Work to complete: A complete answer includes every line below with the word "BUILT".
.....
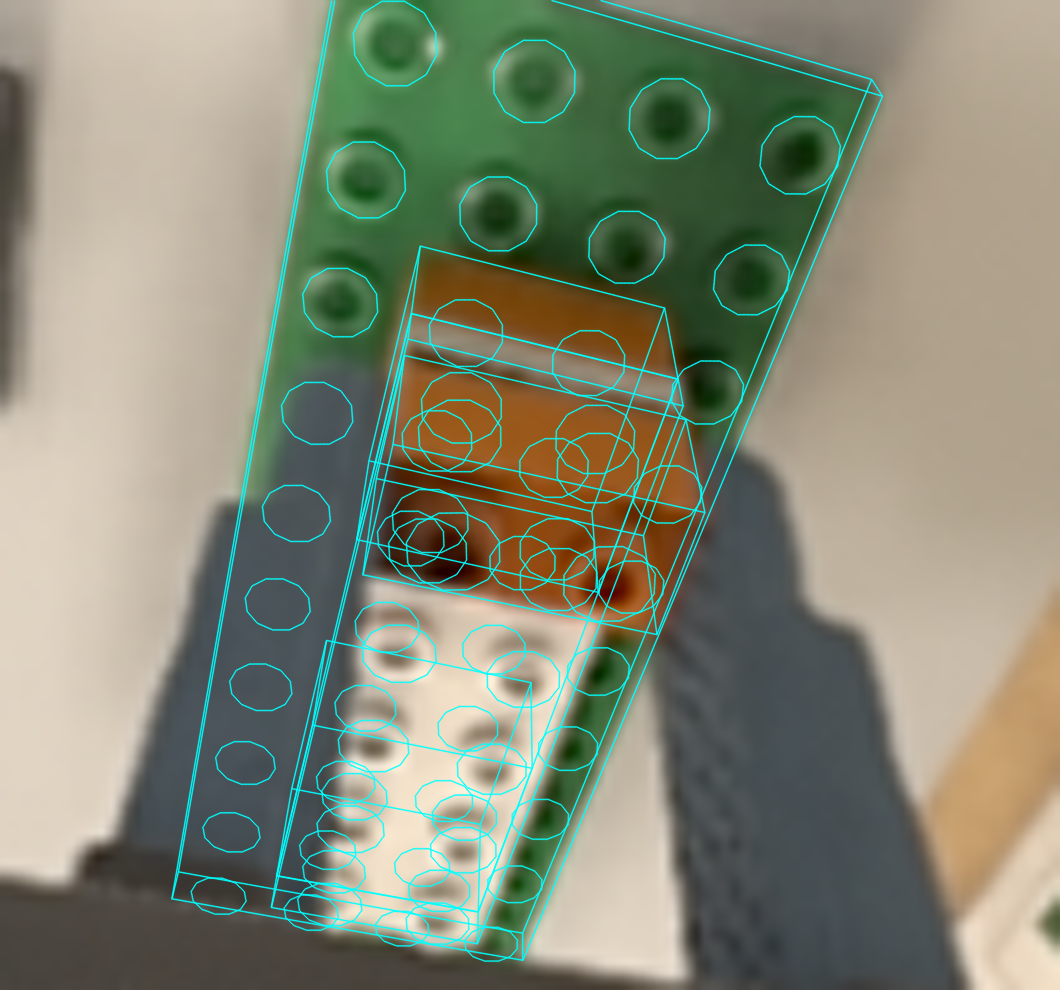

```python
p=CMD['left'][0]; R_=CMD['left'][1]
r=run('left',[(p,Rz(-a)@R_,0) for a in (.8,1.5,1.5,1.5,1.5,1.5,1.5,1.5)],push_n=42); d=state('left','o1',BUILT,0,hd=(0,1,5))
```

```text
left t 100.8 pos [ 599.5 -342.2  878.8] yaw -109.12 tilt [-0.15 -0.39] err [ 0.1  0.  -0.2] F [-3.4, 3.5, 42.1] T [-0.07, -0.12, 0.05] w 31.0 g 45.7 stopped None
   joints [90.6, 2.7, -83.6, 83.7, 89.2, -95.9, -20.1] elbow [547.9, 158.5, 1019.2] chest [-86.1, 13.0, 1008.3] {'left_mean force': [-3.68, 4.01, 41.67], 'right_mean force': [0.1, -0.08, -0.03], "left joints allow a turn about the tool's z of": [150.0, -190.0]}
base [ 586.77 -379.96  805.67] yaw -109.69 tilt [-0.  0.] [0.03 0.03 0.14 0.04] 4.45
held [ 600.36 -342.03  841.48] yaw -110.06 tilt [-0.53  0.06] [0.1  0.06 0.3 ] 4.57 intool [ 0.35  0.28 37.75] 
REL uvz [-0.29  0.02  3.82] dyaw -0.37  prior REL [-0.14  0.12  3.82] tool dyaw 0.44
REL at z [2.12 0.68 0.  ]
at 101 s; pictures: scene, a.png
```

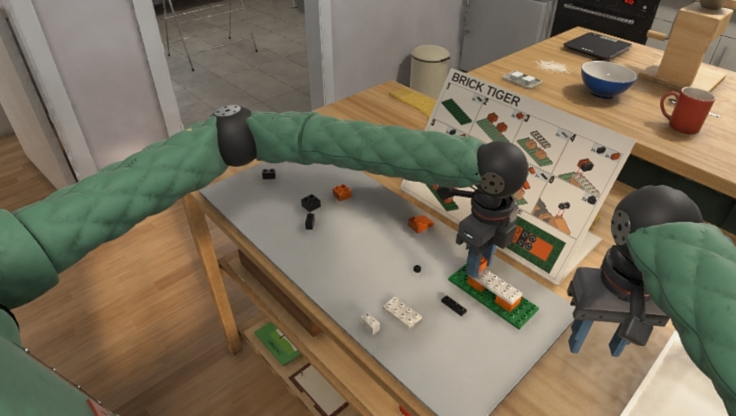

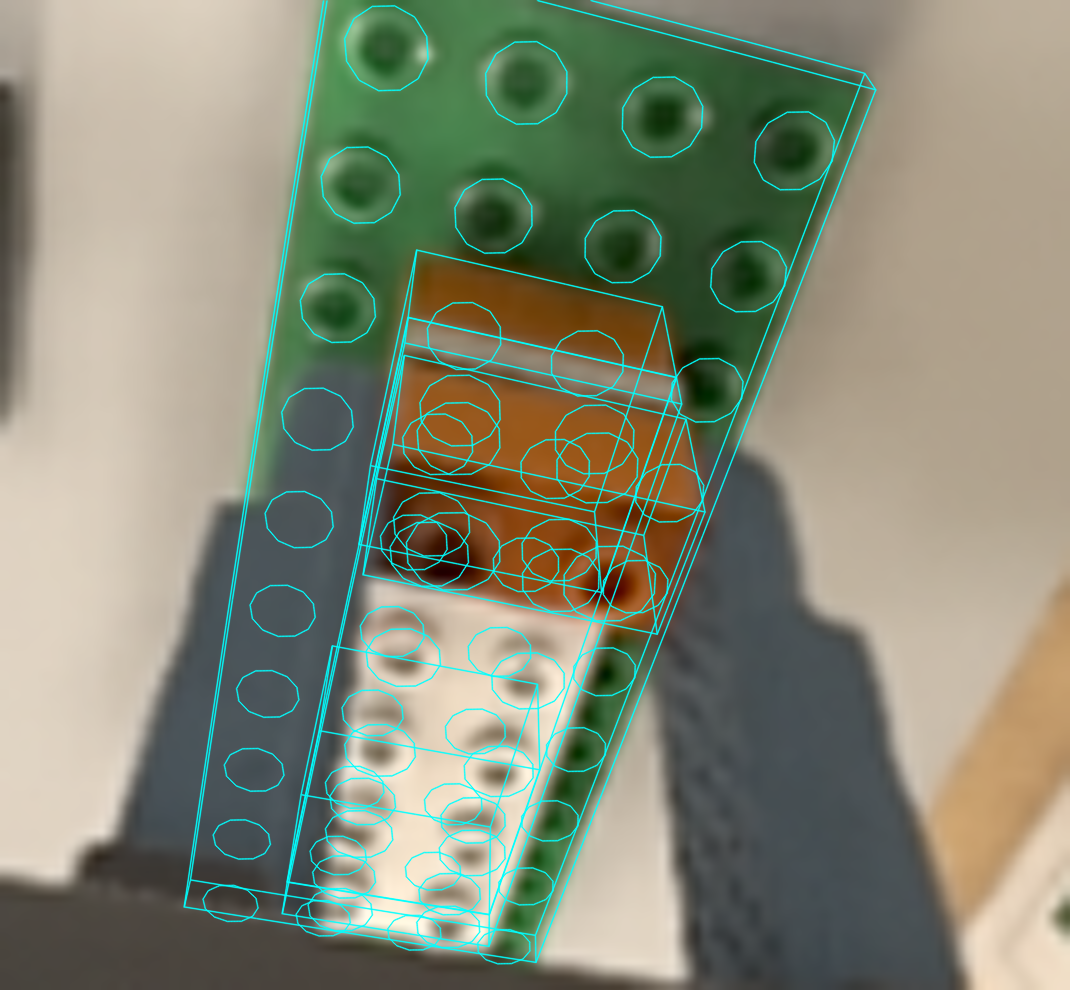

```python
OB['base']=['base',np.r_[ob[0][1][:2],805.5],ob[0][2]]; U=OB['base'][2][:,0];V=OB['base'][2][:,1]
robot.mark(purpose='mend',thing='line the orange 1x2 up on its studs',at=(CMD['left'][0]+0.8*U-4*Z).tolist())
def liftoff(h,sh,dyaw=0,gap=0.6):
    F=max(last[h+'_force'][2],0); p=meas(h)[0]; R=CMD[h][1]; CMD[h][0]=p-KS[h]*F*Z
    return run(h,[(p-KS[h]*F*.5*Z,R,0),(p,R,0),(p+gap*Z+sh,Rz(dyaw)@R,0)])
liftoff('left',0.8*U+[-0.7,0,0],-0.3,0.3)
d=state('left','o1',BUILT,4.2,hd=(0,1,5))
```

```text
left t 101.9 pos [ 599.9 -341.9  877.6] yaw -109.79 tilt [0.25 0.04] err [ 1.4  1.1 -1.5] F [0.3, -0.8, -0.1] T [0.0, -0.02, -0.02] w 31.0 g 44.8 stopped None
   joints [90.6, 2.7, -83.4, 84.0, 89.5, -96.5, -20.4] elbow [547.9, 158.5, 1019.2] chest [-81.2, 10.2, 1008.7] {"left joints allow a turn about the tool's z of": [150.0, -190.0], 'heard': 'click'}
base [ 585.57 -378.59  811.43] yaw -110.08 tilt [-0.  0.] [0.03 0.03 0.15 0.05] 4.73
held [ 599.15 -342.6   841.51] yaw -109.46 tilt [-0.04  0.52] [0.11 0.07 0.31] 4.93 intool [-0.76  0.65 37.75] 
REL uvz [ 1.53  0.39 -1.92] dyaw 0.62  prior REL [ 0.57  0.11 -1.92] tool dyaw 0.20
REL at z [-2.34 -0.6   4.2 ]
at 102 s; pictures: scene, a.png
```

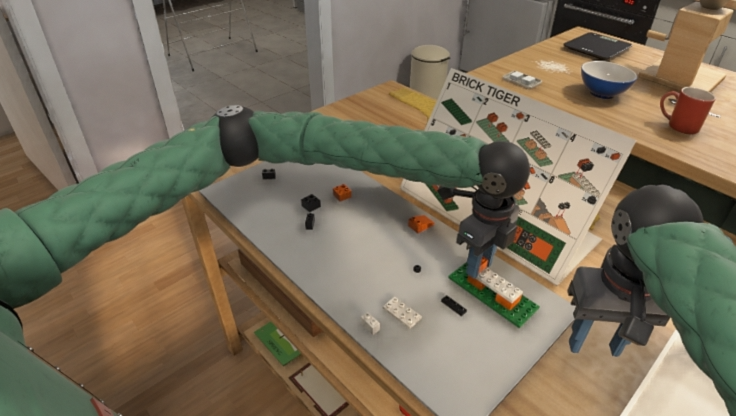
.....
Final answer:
r=run('left',[(p,Rz(-a)@R_,0) for a in (.8,1.5,1.5,1.5,1.5,1.5,1.5,1.5)],push_n=42); d=state('left','o1',BUILT,0,hd=(0,1,5))
d=state('left','o1',BUILT,4.2,hd=(0,1,5))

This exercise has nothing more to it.